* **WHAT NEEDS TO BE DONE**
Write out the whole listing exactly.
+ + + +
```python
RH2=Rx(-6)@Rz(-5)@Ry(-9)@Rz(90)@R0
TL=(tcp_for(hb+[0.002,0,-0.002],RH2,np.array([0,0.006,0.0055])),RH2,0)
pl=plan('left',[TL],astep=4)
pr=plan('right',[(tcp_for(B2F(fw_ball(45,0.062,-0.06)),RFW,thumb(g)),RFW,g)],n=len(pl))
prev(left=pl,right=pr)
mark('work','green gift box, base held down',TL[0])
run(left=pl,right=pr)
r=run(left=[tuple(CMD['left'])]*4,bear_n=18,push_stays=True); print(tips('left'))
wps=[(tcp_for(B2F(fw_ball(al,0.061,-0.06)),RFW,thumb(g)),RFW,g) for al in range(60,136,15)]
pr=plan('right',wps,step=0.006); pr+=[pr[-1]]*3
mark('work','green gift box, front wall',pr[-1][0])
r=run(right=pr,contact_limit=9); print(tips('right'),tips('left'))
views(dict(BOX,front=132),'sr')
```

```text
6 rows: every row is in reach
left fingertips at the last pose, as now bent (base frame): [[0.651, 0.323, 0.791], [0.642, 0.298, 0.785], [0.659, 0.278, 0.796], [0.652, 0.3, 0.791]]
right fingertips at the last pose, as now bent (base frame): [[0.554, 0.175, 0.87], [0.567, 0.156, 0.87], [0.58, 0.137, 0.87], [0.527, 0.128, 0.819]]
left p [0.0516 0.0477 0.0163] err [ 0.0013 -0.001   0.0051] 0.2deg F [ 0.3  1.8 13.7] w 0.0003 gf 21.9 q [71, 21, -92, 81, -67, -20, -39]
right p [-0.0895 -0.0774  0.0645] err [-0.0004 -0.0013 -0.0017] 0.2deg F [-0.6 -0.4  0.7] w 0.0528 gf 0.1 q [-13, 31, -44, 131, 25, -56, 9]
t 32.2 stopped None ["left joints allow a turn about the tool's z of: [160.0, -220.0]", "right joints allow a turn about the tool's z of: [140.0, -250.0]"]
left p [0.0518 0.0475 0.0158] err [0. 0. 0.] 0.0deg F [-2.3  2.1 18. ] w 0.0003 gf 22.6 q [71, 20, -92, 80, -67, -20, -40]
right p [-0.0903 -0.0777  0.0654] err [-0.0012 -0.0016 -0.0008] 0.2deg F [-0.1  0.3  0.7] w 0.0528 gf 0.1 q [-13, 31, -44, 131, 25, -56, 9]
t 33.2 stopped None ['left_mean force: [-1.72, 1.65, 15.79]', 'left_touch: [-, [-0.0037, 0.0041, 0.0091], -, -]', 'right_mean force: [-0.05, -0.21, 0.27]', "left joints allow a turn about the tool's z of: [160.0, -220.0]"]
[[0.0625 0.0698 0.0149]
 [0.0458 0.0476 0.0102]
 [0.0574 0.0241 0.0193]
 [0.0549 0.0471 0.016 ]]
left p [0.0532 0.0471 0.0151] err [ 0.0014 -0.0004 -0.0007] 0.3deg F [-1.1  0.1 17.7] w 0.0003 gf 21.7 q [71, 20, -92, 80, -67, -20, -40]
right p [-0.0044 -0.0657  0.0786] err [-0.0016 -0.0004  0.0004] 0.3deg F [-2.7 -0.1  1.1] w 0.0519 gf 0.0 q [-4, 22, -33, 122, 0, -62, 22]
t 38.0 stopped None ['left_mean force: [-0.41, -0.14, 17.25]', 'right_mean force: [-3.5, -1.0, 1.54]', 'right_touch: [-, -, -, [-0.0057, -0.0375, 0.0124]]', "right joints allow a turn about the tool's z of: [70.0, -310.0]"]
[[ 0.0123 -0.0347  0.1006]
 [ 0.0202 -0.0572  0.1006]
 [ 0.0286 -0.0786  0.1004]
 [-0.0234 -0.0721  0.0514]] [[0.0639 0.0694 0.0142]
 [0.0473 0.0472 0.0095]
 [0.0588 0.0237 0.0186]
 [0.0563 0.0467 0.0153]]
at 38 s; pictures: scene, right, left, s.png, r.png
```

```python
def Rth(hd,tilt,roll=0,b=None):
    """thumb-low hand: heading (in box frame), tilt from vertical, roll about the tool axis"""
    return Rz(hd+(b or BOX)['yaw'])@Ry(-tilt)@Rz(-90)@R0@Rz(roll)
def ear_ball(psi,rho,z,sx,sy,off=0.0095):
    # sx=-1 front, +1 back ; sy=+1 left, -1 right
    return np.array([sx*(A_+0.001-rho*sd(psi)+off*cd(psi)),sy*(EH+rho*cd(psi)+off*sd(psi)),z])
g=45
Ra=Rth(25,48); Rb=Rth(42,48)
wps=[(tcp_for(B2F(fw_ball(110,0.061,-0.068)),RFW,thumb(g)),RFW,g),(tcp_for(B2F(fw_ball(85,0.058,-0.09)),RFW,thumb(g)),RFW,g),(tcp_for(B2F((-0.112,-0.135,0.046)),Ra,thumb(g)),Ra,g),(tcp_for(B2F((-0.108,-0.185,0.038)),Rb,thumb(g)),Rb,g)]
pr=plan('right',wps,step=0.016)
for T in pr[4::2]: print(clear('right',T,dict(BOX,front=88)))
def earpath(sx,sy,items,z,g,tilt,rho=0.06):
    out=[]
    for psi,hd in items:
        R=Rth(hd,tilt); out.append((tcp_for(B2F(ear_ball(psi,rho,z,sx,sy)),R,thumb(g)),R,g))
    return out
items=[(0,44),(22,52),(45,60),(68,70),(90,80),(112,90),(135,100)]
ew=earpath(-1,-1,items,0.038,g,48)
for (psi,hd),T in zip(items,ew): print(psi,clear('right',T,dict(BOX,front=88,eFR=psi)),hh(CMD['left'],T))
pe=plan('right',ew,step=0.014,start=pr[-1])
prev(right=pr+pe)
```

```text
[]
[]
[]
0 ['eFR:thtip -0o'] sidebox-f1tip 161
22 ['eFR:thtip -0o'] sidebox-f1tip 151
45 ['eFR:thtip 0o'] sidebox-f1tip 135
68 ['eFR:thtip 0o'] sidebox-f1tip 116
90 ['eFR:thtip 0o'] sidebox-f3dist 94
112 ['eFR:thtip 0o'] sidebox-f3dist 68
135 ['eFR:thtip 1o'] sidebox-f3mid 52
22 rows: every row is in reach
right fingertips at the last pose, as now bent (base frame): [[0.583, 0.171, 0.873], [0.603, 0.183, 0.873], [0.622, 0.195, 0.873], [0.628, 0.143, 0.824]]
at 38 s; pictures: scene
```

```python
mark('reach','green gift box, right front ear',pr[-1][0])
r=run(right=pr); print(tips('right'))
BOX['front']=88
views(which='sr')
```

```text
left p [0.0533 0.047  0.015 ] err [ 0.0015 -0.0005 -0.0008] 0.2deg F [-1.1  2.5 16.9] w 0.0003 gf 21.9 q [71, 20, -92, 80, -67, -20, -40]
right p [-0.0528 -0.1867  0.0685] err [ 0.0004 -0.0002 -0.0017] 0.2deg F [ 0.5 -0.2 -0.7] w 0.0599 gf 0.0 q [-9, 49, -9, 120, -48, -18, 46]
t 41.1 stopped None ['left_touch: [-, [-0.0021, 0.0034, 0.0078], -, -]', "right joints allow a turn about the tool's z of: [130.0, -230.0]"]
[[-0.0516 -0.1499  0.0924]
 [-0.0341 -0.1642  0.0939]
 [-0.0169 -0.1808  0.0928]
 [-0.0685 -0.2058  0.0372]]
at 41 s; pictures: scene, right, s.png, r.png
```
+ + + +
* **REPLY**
```python
RH2=Rx(-6)@Rz(-5)@Ry(-9)@Rz(90)@R0
TL=(tcp_for(hb+[0.002,0,-0.002],RH2,np.array([0,0.006,0.0055])),RH2,0)
pl=plan('left',[TL],astep=4)
pr=plan('right',[(tcp_for(B2F(fw_ball(45,0.062,-0.06)),RFW,thumb(g)),RFW,g)],n=len(pl))
prev(left=pl,right=pr)
mark('work','green gift box, base held down',TL[0])
run(left=pl,right=pr)
r=run(left=[tuple(CMD['left'])]*4,bear_n=18,push_stays=True); print(tips('left'))
wps=[(tcp_for(B2F(fw_ball(al,0.061,-0.06)),RFW,thumb(g)),RFW,g) for al in range(60,136,15)]
pr=plan('right',wps,step=0.006); pr+=[pr[-1]]*3
mark('work','green gift box, front wall',pr[-1][0])
r=run(right=pr,contact_limit=9); print(tips('right'),tips('left'))
views(dict(BOX,front=132),'sr')
```

```text
6 rows: every row is in reach
left fingertips at the last pose, as now bent (base frame): [[0.651, 0.323, 0.791], [0.642, 0.298, 0.785], [0.659, 0.278, 0.796], [0.652, 0.3, 0.791]]
right fingertips at the last pose, as now bent (base frame): [[0.554, 0.175, 0.87], [0.567, 0.156, 0.87], [0.58, 0.137, 0.87], [0.527, 0.128, 0.819]]
left p [0.0516 0.0477 0.0163] err [ 0.0013 -0.001   0.0051] 0.2deg F [ 0.3  1.8 13.7] w 0.0003 gf 21.9 q [71, 21, -92, 81, -67, -20, -39]
right p [-0.0895 -0.0774  0.0645] err [-0.0004 -0.0013 -0.0017] 0.2deg F [-0.6 -0.4  0.7] w 0.0528 gf 0.1 q [-13, 31, -44, 131, 25, -56, 9]
t 32.2 stopped None ["left joints allow a turn about the tool's z of: [160.0, -220.0]", "right joints allow a turn about the tool's z of: [140.0, -250.0]"]
left p [0.0518 0.0475 0.0158] err [0. 0. 0.] 0.0deg F [-2.3  2.1 18. ] w 0.0003 gf 22.6 q [71, 20, -92, 80, -67, -20, -40]
right p [-0.0903 -0.0777  0.0654] err [-0.0012 -0.0016 -0.0008] 0.2deg F [-0.1  0.3  0.7] w 0.0528 gf 0.1 q [-13, 31, -44, 131, 25, -56, 9]
t 33.2 stopped None ['left_mean force: [-1.72, 1.65, 15.79]', 'left_touch: [-, [-0.0037, 0.0041, 0.0091], -, -]', 'right_mean force: [-0.05, -0.21, 0.27]', "left joints allow a turn about the tool's z of: [160.0, -220.0]"]
[[0.0625 0.0698 0.0149]
 [0.0458 0.0476 0.0102]
 [0.0574 0.0241 0.0193]
 [0.0549 0.0471 0.016 ]]
left p [0.0532 0.0471 0.0151] err [ 0.0014 -0.0004 -0.0007] 0.3deg F [-1.1  0.1 17.7] w 0.0003 gf 21.7 q [71, 20, -92, 80, -67, -20, -40]
right p [-0.0044 -0.0657  0.0786] err [-0.0016 -0.0004  0.0004] 0.3deg F [-2.7 -0.1  1.1] w 0.0519 gf 0.0 q [-4, 22, -33, 122, 0, -62, 22]
t 38.0 stopped None ['left_mean force: [-0.41, -0.14, 17.25]', 'right_mean force: [-3.5, -1.0, 1.54]', 'right_touch: [-, -, -, [-0.0057, -0.0375, 0.0124]]', "right joints allow a turn about the tool's z of: [70.0, -310.0]"]
[[ 0.0123 -0.0347  0.1006]
 [ 0.0202 -0.0572  0.1006]
 [ 0.0286 -0.0786  0.1004]
 [-0.0234 -0.0721  0.0514]] [[0.0639 0.0694 0.0142]
 [0.0473 0.0472 0.0095]
 [0.0588 0.0237 0.0186]
 [0.0563 0.0467 0.0153]]
at 38 s; pictures: scene, right, left, s.png, r.png
```

```python
def Rth(hd,tilt,roll=0,b=None):
    """thumb-low hand: heading (in box frame), tilt from vertical, roll about the tool axis"""
    return Rz(hd+(b or BOX)['yaw'])@Ry(-tilt)@Rz(-90)@R0@Rz(roll)
def ear_ball(psi,rho,z,sx,sy,off=0.0095):
    # sx=-1 front, +1 back ; sy=+1 left, -1 right
    return np.array([sx*(A_+0.001-rho*sd(psi)+off*cd(psi)),sy*(EH+rho*cd(psi)+off*sd(psi)),z])
g=45
Ra=Rth(25,48); Rb=Rth(42,48)
wps=[(tcp_for(B2F(fw_ball(110,0.061,-0.068)),RFW,thumb(g)),RFW,g),(tcp_for(B2F(fw_ball(85,0.058,-0.09)),RFW,thumb(g)),RFW,g),(tcp_for(B2F((-0.112,-0.135,0.046)),Ra,thumb(g)),Ra,g),(tcp_for(B2F((-0.108,-0.185,0.038)),Rb,thumb(g)),Rb,g)]
pr=plan('right',wps,step=0.016)
for T in pr[4::2]: print(clear('right',T,dict(BOX,front=88)))
def earpath(sx,sy,items,z,g,tilt,rho=0.06):
    out=[]
    for psi,hd in items:
        R=Rth(hd,tilt); out.append((tcp_for(B2F(ear_ball(psi,rho,z,sx,sy)),R,thumb(g)),R,g))
    return out
items=[(0,44),(22,52),(45,60),(68,70),(90,80),(112,90),(135,100)]
ew=earpath(-1,-1,items,0.038,g,48)
for (psi,hd),T in zip(items,ew): print(psi,clear('right',T,dict(BOX,front=88,eFR=psi)),hh(CMD['left'],T))
pe=plan('right',ew,step=0.014,start=pr[-1])
prev(right=pr+pe)
```

```text
[]
[]
[]
0 ['eFR:thtip -0o'] sidebox-f1tip 161
22 ['eFR:thtip -0o'] sidebox-f1tip 151
45 ['eFR:thtip 0o'] sidebox-f1tip 135
68 ['eFR:thtip 0o'] sidebox-f1tip 116
90 ['eFR:thtip 0o'] sidebox-f3dist 94
112 ['eFR:thtip 0o'] sidebox-f3dist 68
135 ['eFR:thtip 1o'] sidebox-f3mid 52
22 rows: every row is in reach
right fingertips at the last pose, as now bent (base frame): [[0.583, 0.171, 0.873], [0.603, 0.183, 0.873], [0.622, 0.195, 0.873], [0.628, 0.143, 0.824]]
at 38 s; pictures: scene
```

```python
mark('reach','green gift box, right front ear',pr[-1][0])
r=run(right=pr); print(tips('right'))
BOX['front']=88
views(which='sr')
```

```text
left p [0.0533 0.047  0.015 ] err [ 0.0015 -0.0005 -0.0008] 0.2deg F [-1.1  2.5 16.9] w 0.0003 gf 21.9 q [71, 20, -92, 80, -67, -20, -40]
right p [-0.0528 -0.1867  0.0685] err [ 0.0004 -0.0002 -0.0017] 0.2deg F [ 0.5 -0.2 -0.7] w 0.0599 gf 0.0 q [-9, 49, -9, 120, -48, -18, 46]
t 41.1 stopped None ['left_touch: [-, [-0.0021, 0.0034, 0.0078], -, -]', "right joints allow a turn about the tool's z of: [130.0, -230.0]"]
[[-0.0516 -0.1499  0.0924]
 [-0.0341 -0.1642  0.0939]
 [-0.0169 -0.1808  0.0928]
 [-0.0685 -0.2058  0.0372]]
at 41 s; pictures: scene, right, s.png, r.png
```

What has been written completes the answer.